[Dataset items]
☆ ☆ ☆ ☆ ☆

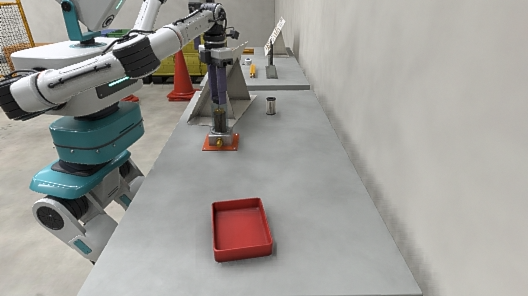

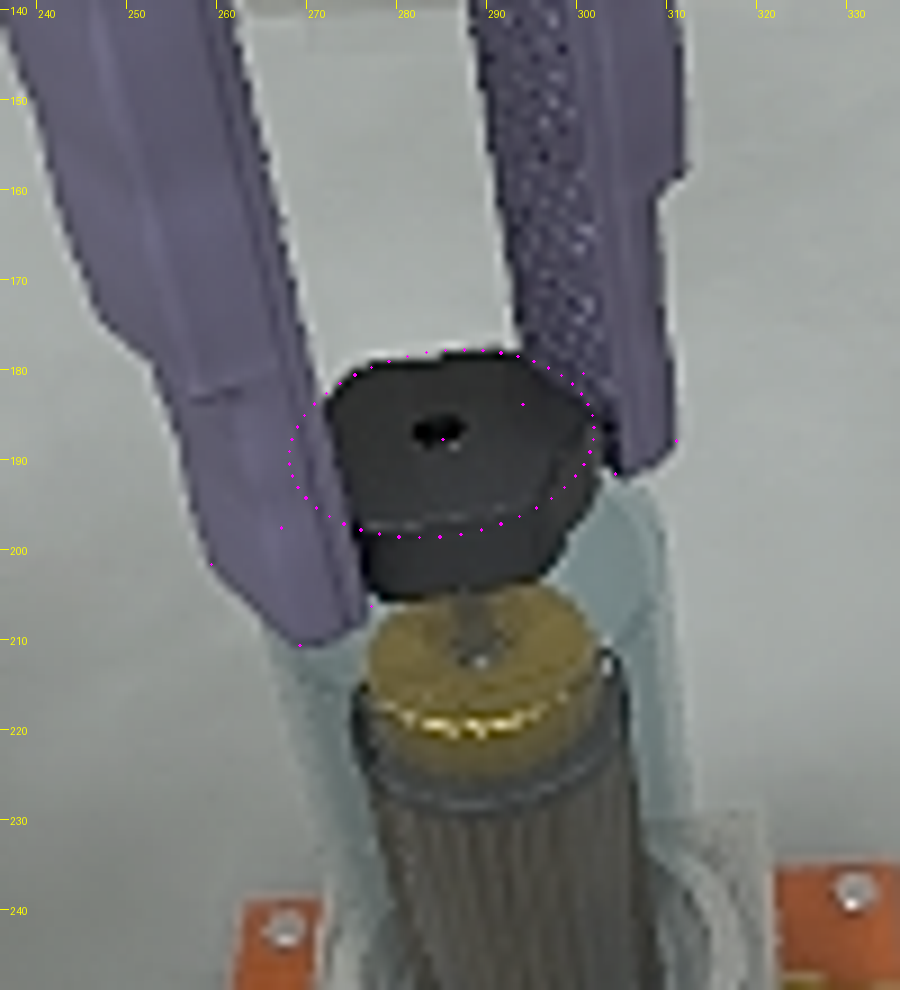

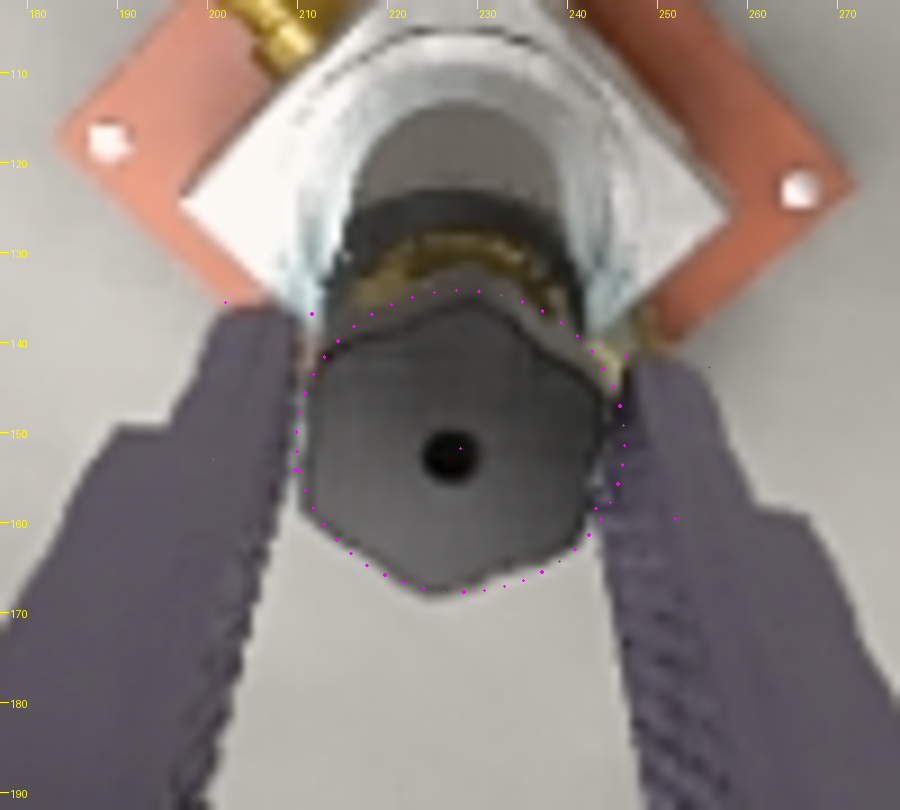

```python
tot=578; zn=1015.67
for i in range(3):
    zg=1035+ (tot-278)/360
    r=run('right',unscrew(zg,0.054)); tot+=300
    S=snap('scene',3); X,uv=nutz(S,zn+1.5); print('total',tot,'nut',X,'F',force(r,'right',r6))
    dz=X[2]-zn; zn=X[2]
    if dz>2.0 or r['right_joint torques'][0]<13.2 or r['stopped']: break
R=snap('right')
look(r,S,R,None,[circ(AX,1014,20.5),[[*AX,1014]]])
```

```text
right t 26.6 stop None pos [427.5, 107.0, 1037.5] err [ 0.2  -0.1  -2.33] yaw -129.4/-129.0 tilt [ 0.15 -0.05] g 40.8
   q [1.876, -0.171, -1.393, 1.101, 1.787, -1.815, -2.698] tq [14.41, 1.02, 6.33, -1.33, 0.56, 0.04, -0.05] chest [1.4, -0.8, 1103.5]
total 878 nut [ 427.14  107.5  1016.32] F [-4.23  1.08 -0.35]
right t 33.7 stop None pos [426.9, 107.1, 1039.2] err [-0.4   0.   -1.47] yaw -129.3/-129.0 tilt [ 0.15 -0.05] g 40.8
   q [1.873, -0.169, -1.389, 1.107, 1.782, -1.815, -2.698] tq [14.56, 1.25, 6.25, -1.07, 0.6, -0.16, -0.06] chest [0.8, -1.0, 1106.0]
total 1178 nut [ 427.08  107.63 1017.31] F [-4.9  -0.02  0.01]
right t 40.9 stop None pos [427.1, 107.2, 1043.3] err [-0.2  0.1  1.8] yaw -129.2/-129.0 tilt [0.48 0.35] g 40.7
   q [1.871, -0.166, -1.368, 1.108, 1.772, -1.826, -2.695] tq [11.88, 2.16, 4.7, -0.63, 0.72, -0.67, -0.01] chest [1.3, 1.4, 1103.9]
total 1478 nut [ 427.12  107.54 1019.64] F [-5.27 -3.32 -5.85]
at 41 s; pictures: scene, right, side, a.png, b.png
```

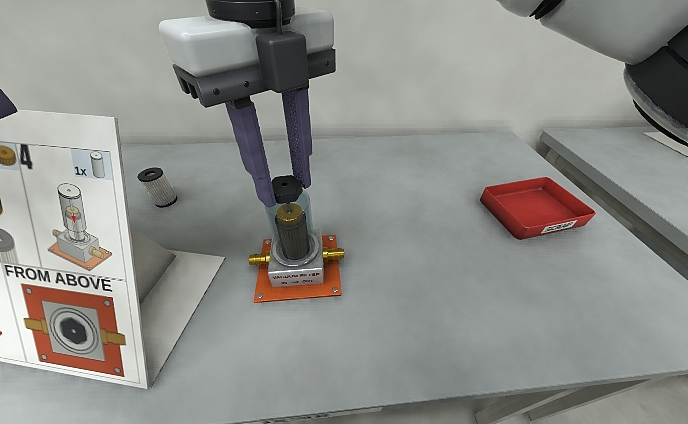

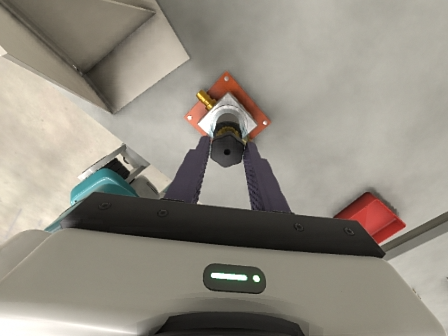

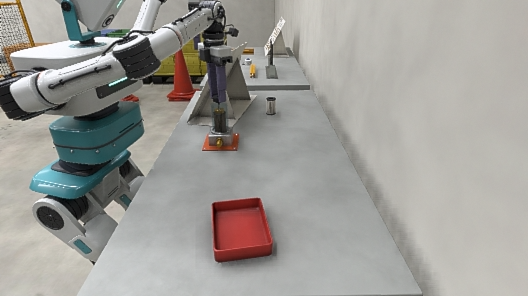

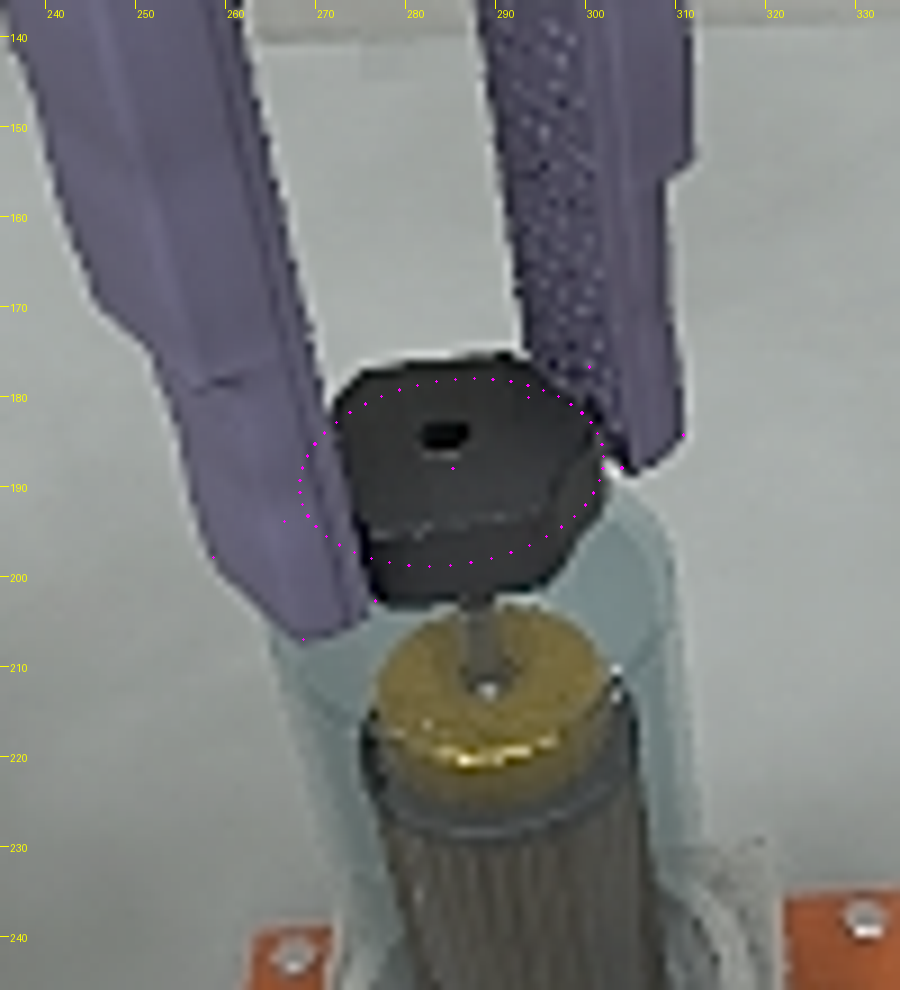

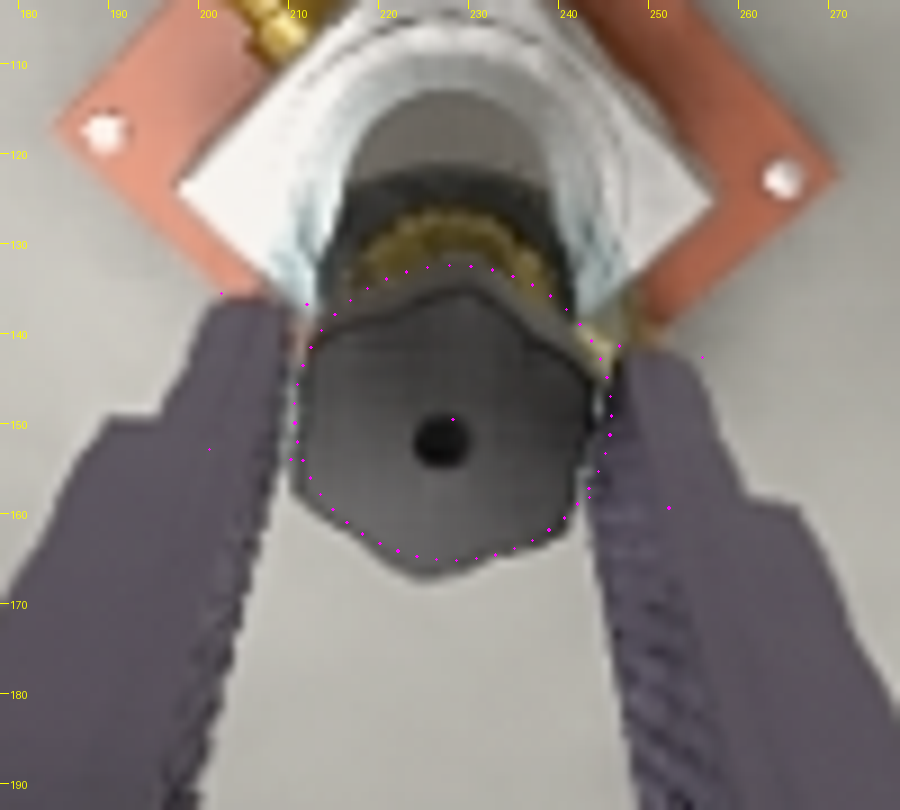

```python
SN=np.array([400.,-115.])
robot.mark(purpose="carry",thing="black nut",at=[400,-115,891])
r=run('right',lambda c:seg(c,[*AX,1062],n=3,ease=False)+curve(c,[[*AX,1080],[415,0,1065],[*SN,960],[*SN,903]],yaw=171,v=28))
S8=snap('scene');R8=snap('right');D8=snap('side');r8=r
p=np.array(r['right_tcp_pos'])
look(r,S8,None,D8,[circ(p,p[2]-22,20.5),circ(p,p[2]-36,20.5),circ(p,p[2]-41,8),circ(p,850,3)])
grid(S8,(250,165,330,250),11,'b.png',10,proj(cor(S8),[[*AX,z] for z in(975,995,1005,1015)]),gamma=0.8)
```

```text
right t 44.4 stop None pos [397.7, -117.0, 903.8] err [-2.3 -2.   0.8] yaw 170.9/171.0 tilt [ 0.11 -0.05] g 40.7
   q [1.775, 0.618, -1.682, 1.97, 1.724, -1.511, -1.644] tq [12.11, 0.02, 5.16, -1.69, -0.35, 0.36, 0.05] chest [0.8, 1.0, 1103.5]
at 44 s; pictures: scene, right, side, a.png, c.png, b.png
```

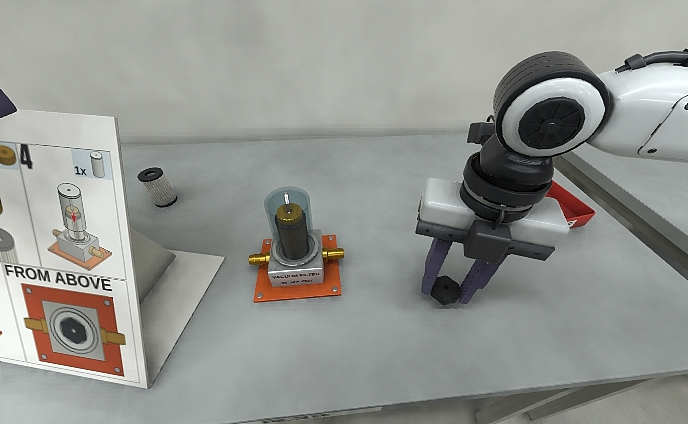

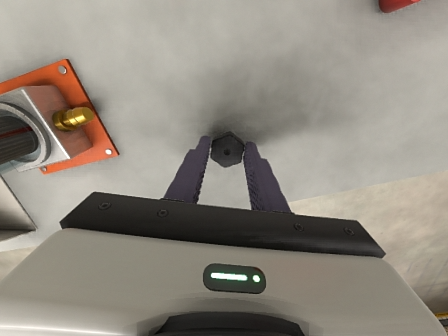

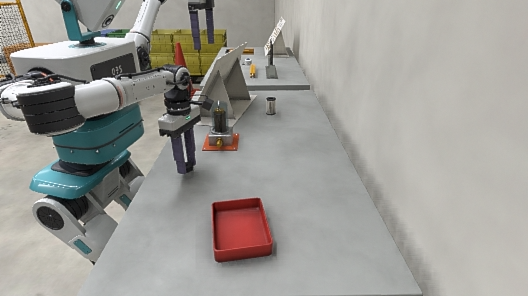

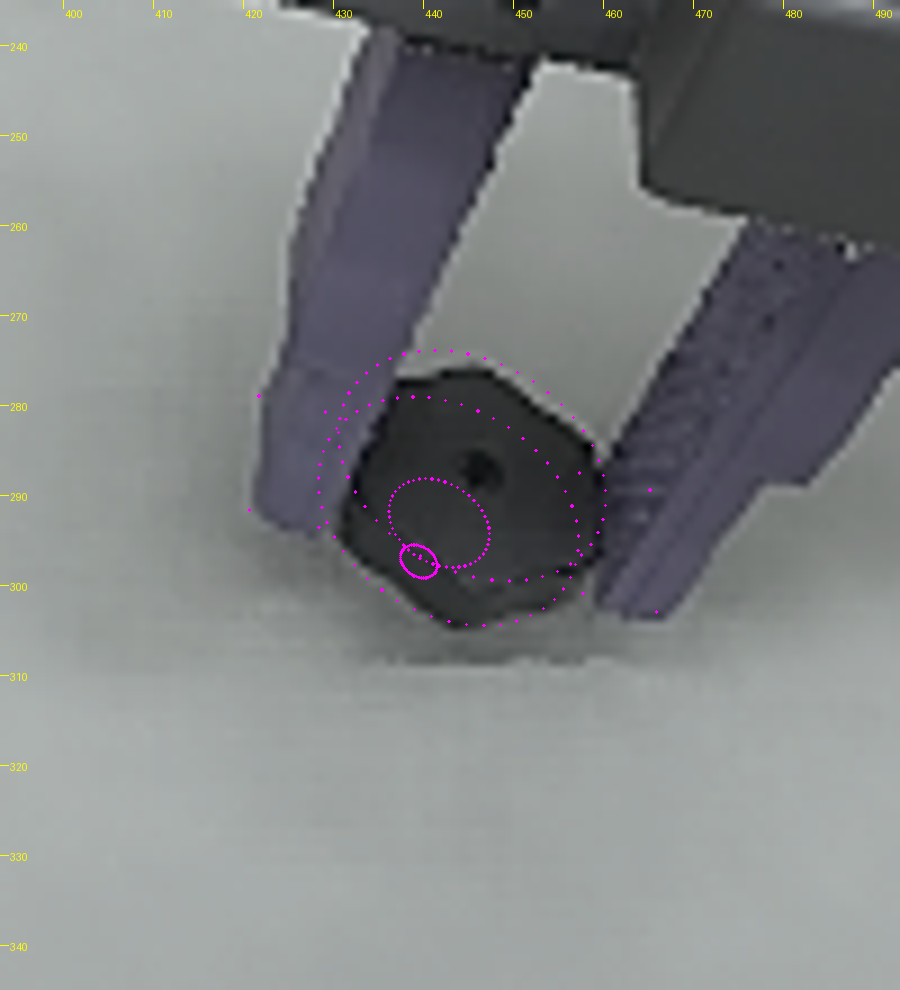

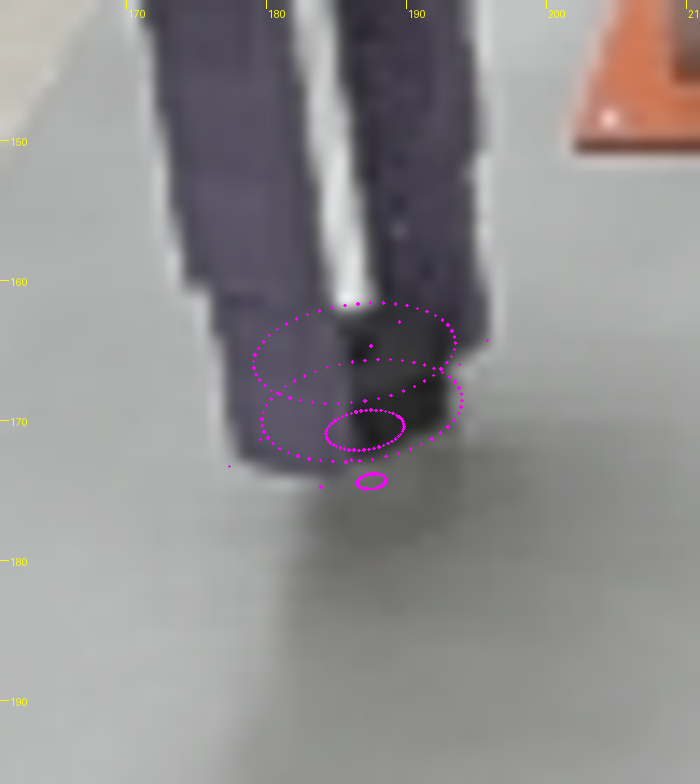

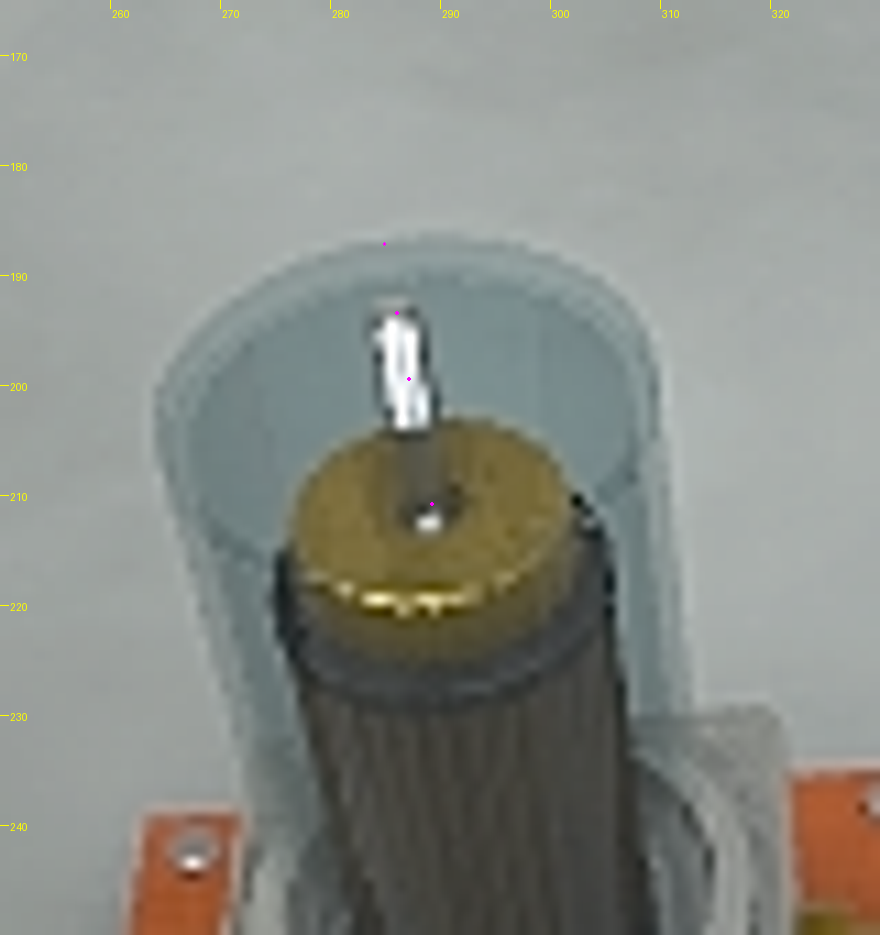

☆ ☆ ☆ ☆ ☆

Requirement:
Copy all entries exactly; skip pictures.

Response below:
```python
tot=578; zn=1015.67
for i in range(3):
    zg=1035+ (tot-278)/360
    r=run('right',unscrew(zg,0.054)); tot+=300
    S=snap('scene',3); X,uv=nutz(S,zn+1.5); print('total',tot,'nut',X,'F',force(r,'right',r6))
    dz=X[2]-zn; zn=X[2]
    if dz>2.0 or r['right_joint torques'][0]<13.2 or r['stopped']: break
R=snap('right')
look(r,S,R,None,[circ(AX,1014,20.5),[[*AX,1014]]])
```

```text
right t 26.6 stop None pos [427.5, 107.0, 1037.5] err [ 0.2  -0.1  -2.33] yaw -129.4/-129.0 tilt [ 0.15 -0.05] g 40.8
   q [1.876, -0.171, -1.393, 1.101, 1.787, -1.815, -2.698] tq [14.41, 1.02, 6.33, -1.33, 0.56, 0.04, -0.05] chest [1.4, -0.8, 1103.5]
total 878 nut [ 427.14  107.5  1016.32] F [-4.23  1.08 -0.35]
right t 33.7 stop None pos [426.9, 107.1, 1039.2] err [-0.4   0.   -1.47] yaw -129.3/-129.0 tilt [ 0.15 -0.05] g 40.8
   q [1.873, -0.169, -1.389, 1.107, 1.782, -1.815, -2.698] tq [14.56, 1.25, 6.25, -1.07, 0.6, -0.16, -0.06] chest [0.8, -1.0, 1106.0]
total 1178 nut [ 427.08  107.63 1017.31] F [-4.9  -0.02  0.01]
right t 40.9 stop None pos [427.1, 107.2, 1043.3] err [-0.2  0.1  1.8] yaw -129.2/-129.0 tilt [0.48 0.35] g 40.7
   q [1.871, -0.166, -1.368, 1.108, 1.772, -1.826, -2.695] tq [11.88, 2.16, 4.7, -0.63, 0.72, -0.67, -0.01] chest [1.3, 1.4, 1103.9]
total 1478 nut [ 427.12  107.54 1019.64] F [-5.27 -3.32 -5.85]
at 41 s; pictures: scene, right, side, a.png, b.png
```






```python
SN=np.array([400.,-115.])
robot.mark(purpose="carry",thing="black nut",at=[400,-115,891])
r=run('right',lambda c:seg(c,[*AX,1062],n=3,ease=False)+curve(c,[[*AX,1080],[415,0,1065],[*SN,960],[*SN,903]],yaw=171,v=28))
S8=snap('scene');R8=snap('right');D8=snap('side');r8=r
p=np.array(r['right_tcp_pos'])
look(r,S8,None,D8,[circ(p,p[2]-22,20.5),circ(p,p[2]-36,20.5),circ(p,p[2]-41,8),circ(p,850,3)])
grid(S8,(250,165,330,250),11,'b.png',10,proj(cor(S8),[[*AX,z] for z in(975,995,1005,1015)]),gamma=0.8)
```

```text
right t 44.4 stop None pos [397.7, -117.0, 903.8] err [-2.3 -2.   0.8] yaw 170.9/171.0 tilt [ 0.11 -0.05] g 40.7
   q [1.775, 0.618, -1.682, 1.97, 1.724, -1.511, -1.644] tq [12.11, 0.02, 5.16, -1.69, -0.35, 0.36, 0.05] chest [0.8, 1.0, 1103.5]
at 44 s; pictures: scene, right, side, a.png, c.png, b.png
```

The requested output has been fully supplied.